Election Will Test the Power of Teachers’ Unions Against Conservative Advocates Fighting for Parental Rights

Few voters pay attention to school board elections — yet they decide the future of America’s classrooms.

AP/John Hanna
A Republican candidate for the Kansas State Board of Education, Fred Postlewait, shows off two of his yard signs. AP/John Hanna

The vast majority of Americans will ignore the school board elections that are on the ballot Tuesday. Yet these races have the power to determine how schools spend billion-dollar budgets, what children read in the classroom, and whether teachers unions will tighten their grip on America’s public education system. 
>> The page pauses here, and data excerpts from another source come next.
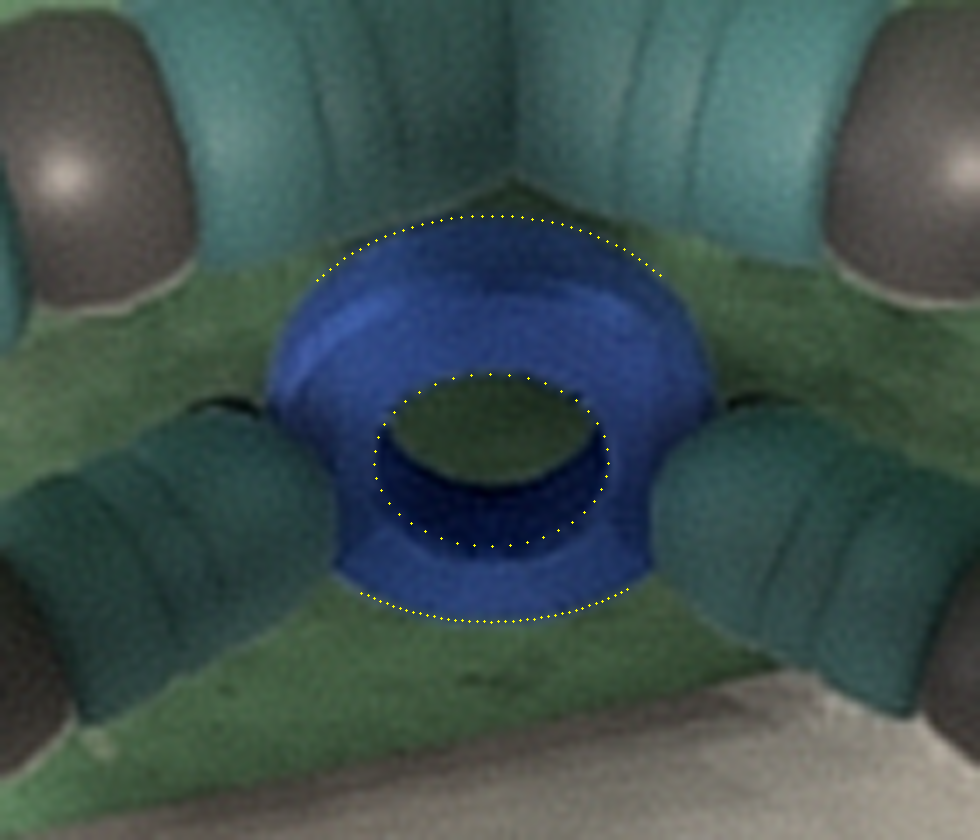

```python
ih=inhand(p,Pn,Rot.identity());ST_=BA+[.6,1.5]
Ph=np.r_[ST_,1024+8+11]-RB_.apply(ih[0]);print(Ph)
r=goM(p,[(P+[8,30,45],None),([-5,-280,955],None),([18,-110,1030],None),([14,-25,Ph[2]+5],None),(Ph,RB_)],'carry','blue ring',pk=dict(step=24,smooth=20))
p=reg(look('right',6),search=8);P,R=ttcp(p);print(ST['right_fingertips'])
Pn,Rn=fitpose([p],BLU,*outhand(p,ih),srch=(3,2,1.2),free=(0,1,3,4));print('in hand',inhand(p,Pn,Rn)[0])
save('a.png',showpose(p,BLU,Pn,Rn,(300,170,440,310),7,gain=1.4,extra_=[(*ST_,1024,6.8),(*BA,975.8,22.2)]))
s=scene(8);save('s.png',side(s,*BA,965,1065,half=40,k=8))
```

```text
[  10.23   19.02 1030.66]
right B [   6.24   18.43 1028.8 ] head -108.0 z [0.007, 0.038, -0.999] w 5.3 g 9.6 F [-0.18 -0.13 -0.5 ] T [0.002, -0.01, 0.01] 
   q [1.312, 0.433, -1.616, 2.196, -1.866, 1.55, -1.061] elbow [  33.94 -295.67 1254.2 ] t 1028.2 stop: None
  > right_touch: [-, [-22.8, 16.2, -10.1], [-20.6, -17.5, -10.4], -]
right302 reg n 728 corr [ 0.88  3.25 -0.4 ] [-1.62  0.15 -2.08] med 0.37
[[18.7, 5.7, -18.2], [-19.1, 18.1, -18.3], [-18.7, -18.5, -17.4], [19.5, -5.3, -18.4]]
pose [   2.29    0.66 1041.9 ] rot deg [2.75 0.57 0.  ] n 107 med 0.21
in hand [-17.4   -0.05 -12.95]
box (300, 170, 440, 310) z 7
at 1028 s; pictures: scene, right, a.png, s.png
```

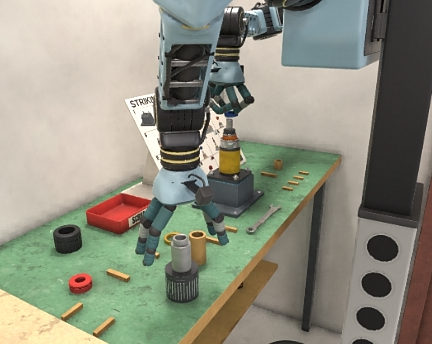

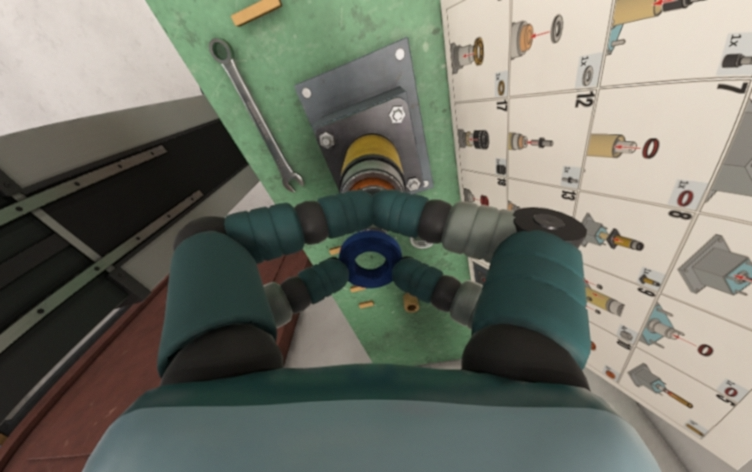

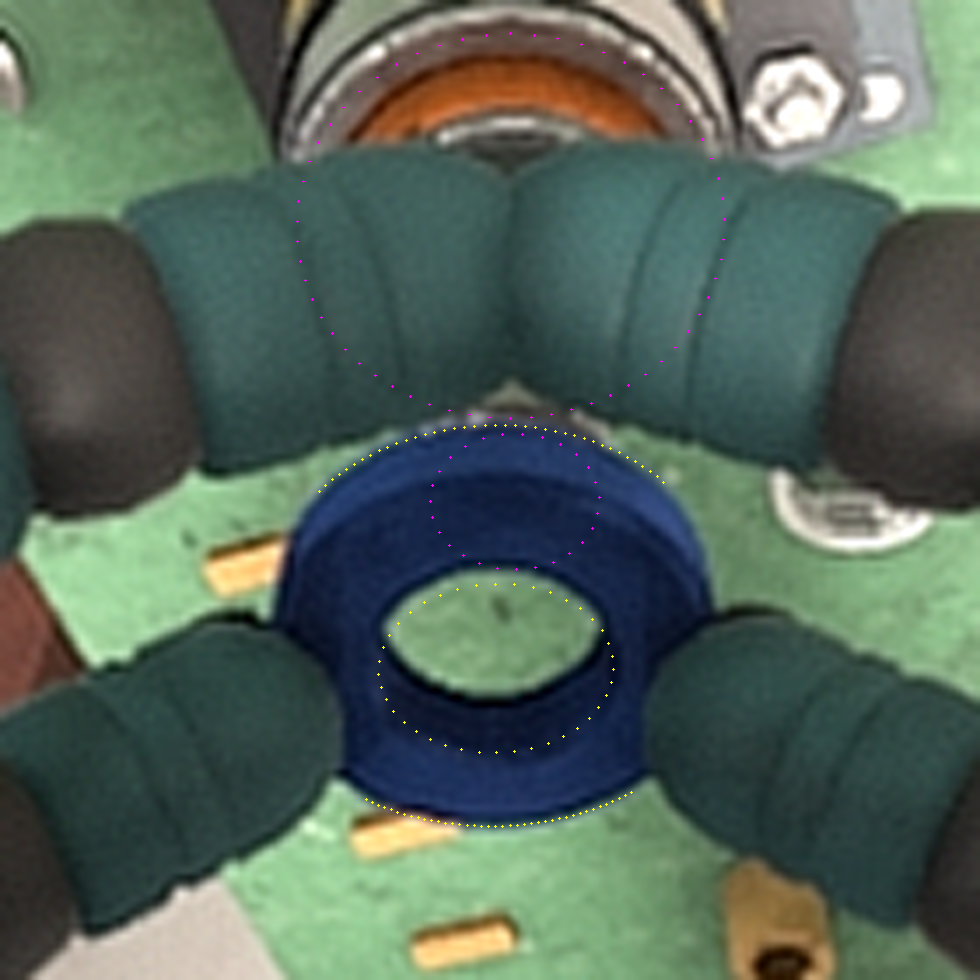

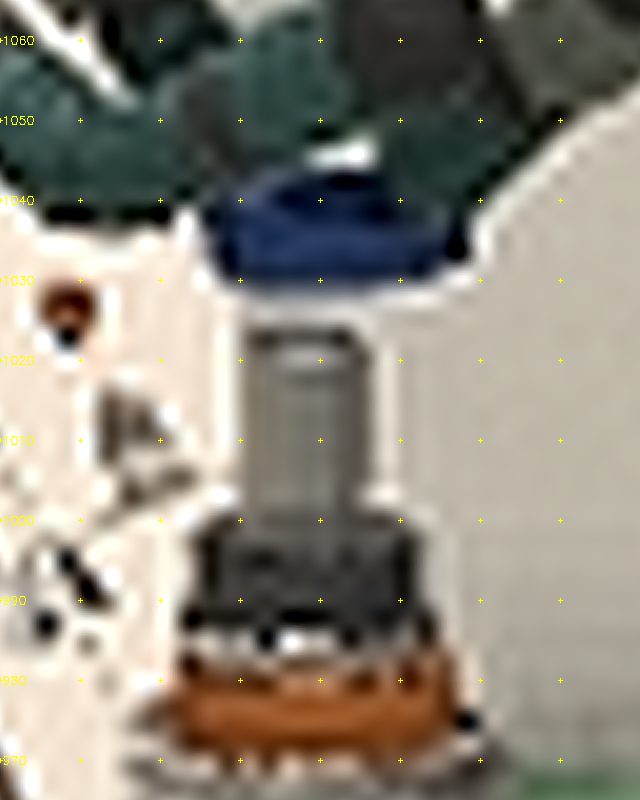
Thousands of school board seats from the nation’s more than 13,000 public school districts are up for grabs this year. These local school leaders, most of whom are unpaid volunteers whose names voters won’t recognize, are charged with determining how the next generation of Americans will be educated. Only 5 to 10 percent of voters, however, mark their ballots for school board candidates, who tend to appear at the bottom or on the back of their ballots, according to the National School Boards Association.

“The most important local elected offices in America” is how the co-founder of the conservative political organization, Moms for Liberty, Tiffany Justice, describes school boards to The New York Sun. While these seats are typically nonpartisan, they’ve entered the culture wars between parents, activists, educators, and administrators, with conservative politicians and groups like Ms. Justice’s that target how public schools address issues of race, gender, and sexuality.

Under the mission of defending “parental rights,” Moms for Liberty has endorsed 84 candidates across 13 states in upcoming local school board and elected superintendent races. “We’re going to keep fighting back and we’re going to win,” Ms. Justice says. “There’s no other option for parents. We have nothing in America if we don’t have the fundamental right to direct the upbringing of our children.”

Kansas State Board of Education member Melanie Haas, center, D-Overland Park, watches as the winner of a national competition for school bus drivers is congratulated during a break in the board's regular monthly meeting, Wednesday, Oct. 9, 2024, in Topeka, Kan.
A Kansas State Board of Education member, Melanie Haas, center, on October 9, 2024, at Topeka. AP/John Hanna

Operating on the other side of the political spectrum is the organization Run for Something, which seeks to “recruit and support young, diverse progressives to run for down-ballot races in order to build sustainable power for Democrats in all 50 states.” The group has endorsed more than 600 candidates this election cycle, and more than 70 percent won their primaries and made it to the ballot. Close to 65 of these candidates are running for education-related offices, including school boards, state boards, and library boards.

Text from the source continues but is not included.